I’m grateful for all you’ve done for me, but I’m losing myself in you. I’ve become so consumed with sharing my every thought, my every action, my every pricey crab-dip appetizer that I’ve forgotten what it all really means. Things that once brought me joy are now just empty vessels in the hollow sea of other people’s approval, floating on an endless quest for clicks and likes. That’s no way to exist. Don’t get mad, but I feel like I want to start dating my real life again, at least casually. I miss it. I know I’ve broken up with you in the past, but this time I made it official with a self-important, holier-than-thou Instagram post telling people I would be taking a break from you.
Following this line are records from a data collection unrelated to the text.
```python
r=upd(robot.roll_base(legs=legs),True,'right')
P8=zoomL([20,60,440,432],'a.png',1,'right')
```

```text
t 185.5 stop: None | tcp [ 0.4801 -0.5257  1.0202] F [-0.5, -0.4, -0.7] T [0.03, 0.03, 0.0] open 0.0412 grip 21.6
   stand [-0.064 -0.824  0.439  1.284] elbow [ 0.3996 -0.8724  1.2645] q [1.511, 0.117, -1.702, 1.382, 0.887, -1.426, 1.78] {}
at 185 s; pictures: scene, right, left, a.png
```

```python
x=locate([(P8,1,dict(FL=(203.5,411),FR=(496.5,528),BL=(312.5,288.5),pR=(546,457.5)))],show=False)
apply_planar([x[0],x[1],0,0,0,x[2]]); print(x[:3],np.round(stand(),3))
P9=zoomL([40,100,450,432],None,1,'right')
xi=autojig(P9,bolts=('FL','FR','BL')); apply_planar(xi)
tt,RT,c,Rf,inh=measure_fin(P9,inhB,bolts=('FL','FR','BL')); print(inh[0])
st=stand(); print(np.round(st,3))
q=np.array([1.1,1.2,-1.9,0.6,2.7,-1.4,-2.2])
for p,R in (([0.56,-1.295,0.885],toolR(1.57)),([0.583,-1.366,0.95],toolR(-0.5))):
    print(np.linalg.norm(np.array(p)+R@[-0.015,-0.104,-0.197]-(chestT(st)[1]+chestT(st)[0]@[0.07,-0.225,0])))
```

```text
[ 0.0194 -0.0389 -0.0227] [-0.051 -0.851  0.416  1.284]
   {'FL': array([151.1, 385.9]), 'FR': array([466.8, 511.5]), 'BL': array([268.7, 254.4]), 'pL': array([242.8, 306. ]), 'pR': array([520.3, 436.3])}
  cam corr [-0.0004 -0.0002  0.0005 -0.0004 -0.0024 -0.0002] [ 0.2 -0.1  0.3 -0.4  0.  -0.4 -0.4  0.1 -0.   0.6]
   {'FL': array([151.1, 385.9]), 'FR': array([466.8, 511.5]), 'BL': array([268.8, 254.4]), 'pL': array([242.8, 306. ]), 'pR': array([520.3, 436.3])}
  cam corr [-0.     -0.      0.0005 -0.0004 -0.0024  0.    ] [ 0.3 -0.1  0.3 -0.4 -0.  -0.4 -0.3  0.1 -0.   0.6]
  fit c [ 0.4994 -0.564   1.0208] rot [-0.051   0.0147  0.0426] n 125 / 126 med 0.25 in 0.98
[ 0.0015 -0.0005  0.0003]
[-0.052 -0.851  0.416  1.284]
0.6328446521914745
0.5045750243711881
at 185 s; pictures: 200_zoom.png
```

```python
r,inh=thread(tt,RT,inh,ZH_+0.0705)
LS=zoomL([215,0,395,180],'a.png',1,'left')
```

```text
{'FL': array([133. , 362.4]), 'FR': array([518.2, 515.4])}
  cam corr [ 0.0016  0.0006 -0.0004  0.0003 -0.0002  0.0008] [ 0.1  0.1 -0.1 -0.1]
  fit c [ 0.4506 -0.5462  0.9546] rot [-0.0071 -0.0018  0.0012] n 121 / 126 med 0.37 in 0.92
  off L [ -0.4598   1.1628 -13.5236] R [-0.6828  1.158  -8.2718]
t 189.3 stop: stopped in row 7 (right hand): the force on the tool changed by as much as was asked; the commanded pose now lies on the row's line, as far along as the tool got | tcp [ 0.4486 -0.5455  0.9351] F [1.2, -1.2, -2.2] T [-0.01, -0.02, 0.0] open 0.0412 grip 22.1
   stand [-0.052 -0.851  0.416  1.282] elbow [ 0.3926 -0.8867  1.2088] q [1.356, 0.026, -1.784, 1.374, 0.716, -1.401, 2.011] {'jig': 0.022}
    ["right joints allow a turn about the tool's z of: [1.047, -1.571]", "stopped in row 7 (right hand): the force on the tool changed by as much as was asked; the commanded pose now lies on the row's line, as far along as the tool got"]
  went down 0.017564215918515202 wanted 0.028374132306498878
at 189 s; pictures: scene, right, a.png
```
I just checked, and it already has over sixty-seven likes, so I fear there’s no turning back this time. The world is watching.

When we first met, I had just opened an account on Friendster. God, we were just kids then; so young, so naive. I really believed all those strangers you introduced me to were my friends. It was such a fresh rush of deliciously superficial connection. I was finally “getting out there and meeting new people” like my mother had always pushed for me to do, but without the displeasure and inconvenience of actually having to meet people or go out. All my introvert prayers had been answered. Then, thanks to the influence of your old pal Ashton Kutcher, things really started heating up between us in 2009. It was fun and new. It was romantic. Everything was so easy. Now, being with you just feels like sheer drudgery . . . a never-ending chore. You need so much more from me than I’m able to give you.

I can’t trust you anymore. You’re too fickle, too impulsive. I need to focus on my career, and I just don’t feel like I have your support. I spent years building my brand on Facebook only for you to turn around and decide all my hard-earned followers weren’t cool anymore. How do you think that made me feel? Then I finally get my Twitter off the ground and, on a whim, you let a maniacal space-nerd billionaire turn it into a politically controversial rage-fueled hell-scape. It’s not even called Twitter anymore. I don’t even know what to call it. It’s just an X. And as far as you’re concerned, now so am I.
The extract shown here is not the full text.